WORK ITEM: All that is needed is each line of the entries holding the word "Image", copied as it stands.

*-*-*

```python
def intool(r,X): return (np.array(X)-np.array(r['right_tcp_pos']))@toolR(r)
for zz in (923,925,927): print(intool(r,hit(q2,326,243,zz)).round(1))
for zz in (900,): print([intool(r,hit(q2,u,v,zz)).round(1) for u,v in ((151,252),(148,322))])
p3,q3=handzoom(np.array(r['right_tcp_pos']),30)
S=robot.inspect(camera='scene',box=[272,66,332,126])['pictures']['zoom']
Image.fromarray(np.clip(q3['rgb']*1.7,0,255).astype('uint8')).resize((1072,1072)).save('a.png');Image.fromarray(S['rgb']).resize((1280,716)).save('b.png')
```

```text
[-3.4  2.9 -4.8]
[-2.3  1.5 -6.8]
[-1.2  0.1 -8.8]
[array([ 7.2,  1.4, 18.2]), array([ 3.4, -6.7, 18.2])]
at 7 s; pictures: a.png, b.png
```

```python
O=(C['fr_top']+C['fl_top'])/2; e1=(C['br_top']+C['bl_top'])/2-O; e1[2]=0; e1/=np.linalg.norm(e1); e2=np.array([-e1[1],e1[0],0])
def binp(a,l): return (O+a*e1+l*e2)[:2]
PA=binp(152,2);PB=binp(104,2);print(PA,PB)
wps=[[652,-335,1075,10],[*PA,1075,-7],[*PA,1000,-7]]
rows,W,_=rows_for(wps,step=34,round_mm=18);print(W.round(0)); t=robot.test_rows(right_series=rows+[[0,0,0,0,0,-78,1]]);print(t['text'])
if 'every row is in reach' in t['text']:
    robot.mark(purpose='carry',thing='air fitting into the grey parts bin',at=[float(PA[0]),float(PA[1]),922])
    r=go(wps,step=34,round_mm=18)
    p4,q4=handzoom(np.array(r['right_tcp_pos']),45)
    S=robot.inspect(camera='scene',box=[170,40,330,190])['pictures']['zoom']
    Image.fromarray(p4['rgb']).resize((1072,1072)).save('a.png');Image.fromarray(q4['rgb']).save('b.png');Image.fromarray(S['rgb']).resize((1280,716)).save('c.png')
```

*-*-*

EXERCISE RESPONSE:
Image.fromarray(np.clip(q3['rgb']*1.7,0,255).astype('uint8')).resize((1072,1072)).save('a.png');Image.fromarray(S['rgb']).resize((1280,716)).save('b.png')
    Image.fromarray(p4['rgb']).resize((1072,1072)).save('a.png');Image.fromarray(q4['rgb']).save('b.png');Image.fromarray(S['rgb']).resize((1280,716)).save('c.png')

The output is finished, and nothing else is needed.